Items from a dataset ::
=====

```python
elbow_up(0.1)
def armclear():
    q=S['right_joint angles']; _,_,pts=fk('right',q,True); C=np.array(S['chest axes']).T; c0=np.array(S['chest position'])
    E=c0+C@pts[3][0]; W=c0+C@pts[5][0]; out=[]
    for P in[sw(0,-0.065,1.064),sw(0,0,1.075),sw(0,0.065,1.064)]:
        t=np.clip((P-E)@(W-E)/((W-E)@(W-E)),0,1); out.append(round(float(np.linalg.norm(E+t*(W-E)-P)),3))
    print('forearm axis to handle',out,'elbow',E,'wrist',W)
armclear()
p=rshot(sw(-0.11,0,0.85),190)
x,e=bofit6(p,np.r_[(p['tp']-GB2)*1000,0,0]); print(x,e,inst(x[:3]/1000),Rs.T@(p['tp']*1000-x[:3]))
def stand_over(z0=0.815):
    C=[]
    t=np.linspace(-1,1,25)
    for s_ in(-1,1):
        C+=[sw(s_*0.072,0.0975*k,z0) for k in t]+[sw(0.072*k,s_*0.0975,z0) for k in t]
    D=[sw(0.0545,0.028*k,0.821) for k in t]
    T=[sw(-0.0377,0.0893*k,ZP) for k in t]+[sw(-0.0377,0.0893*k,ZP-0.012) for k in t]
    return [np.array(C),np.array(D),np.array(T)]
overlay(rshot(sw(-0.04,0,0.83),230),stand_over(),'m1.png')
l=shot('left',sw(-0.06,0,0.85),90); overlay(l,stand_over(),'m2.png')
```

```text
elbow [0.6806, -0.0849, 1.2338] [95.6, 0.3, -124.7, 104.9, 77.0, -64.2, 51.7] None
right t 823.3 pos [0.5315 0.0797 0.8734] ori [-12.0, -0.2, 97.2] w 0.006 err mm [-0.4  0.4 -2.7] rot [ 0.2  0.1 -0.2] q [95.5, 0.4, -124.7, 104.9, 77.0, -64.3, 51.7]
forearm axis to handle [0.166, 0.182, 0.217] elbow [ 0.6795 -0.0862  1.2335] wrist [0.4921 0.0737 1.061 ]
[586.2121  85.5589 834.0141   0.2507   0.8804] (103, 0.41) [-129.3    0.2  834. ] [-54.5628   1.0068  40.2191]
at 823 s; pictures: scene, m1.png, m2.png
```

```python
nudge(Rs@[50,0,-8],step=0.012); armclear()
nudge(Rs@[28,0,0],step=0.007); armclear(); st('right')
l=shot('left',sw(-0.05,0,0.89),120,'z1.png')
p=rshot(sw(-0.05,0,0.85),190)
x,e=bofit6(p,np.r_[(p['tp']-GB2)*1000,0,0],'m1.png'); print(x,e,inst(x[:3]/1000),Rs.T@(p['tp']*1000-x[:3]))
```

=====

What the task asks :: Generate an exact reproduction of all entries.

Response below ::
```python
elbow_up(0.1)
def armclear():
    q=S['right_joint angles']; _,_,pts=fk('right',q,True); C=np.array(S['chest axes']).T; c0=np.array(S['chest position'])
    E=c0+C@pts[3][0]; W=c0+C@pts[5][0]; out=[]
    for P in[sw(0,-0.065,1.064),sw(0,0,1.075),sw(0,0.065,1.064)]:
        t=np.clip((P-E)@(W-E)/((W-E)@(W-E)),0,1); out.append(round(float(np.linalg.norm(E+t*(W-E)-P)),3))
    print('forearm axis to handle',out,'elbow',E,'wrist',W)
armclear()
p=rshot(sw(-0.11,0,0.85),190)
x,e=bofit6(p,np.r_[(p['tp']-GB2)*1000,0,0]); print(x,e,inst(x[:3]/1000),Rs.T@(p['tp']*1000-x[:3]))
def stand_over(z0=0.815):
    C=[]
    t=np.linspace(-1,1,25)
    for s_ in(-1,1):
        C+=[sw(s_*0.072,0.0975*k,z0) for k in t]+[sw(0.072*k,s_*0.0975,z0) for k in t]
    D=[sw(0.0545,0.028*k,0.821) for k in t]
    T=[sw(-0.0377,0.0893*k,ZP) for k in t]+[sw(-0.0377,0.0893*k,ZP-0.012) for k in t]
    return [np.array(C),np.array(D),np.array(T)]
overlay(rshot(sw(-0.04,0,0.83),230),stand_over(),'m1.png')
l=shot('left',sw(-0.06,0,0.85),90); overlay(l,stand_over(),'m2.png')
```

```text
elbow [0.6806, -0.0849, 1.2338] [95.6, 0.3, -124.7, 104.9, 77.0, -64.2, 51.7] None
right t 823.3 pos [0.5315 0.0797 0.8734] ori [-12.0, -0.2, 97.2] w 0.006 err mm [-0.4  0.4 -2.7] rot [ 0.2  0.1 -0.2] q [95.5, 0.4, -124.7, 104.9, 77.0, -64.3, 51.7]
forearm axis to handle [0.166, 0.182, 0.217] elbow [ 0.6795 -0.0862  1.2335] wrist [0.4921 0.0737 1.061 ]
[586.2121  85.5589 834.0141   0.2507   0.8804] (103, 0.41) [-129.3    0.2  834. ] [-54.5628   1.0068  40.2191]
at 823 s; pictures: scene, m1.png, m2.png
```

```python
nudge(Rs@[50,0,-8],step=0.012); armclear()
nudge(Rs@[28,0,0],step=0.007); armclear(); st('right')
l=shot('left',sw(-0.05,0,0.89),120,'z1.png')
p=rshot(sw(-0.05,0,0.85),190)
x,e=bofit6(p,np.r_[(p['tp']-GB2)*1000,0,0],'m1.png'); print(x,e,inst(x[:3]/1000),Rs.T@(p['tp']*1000-x[:3]))
```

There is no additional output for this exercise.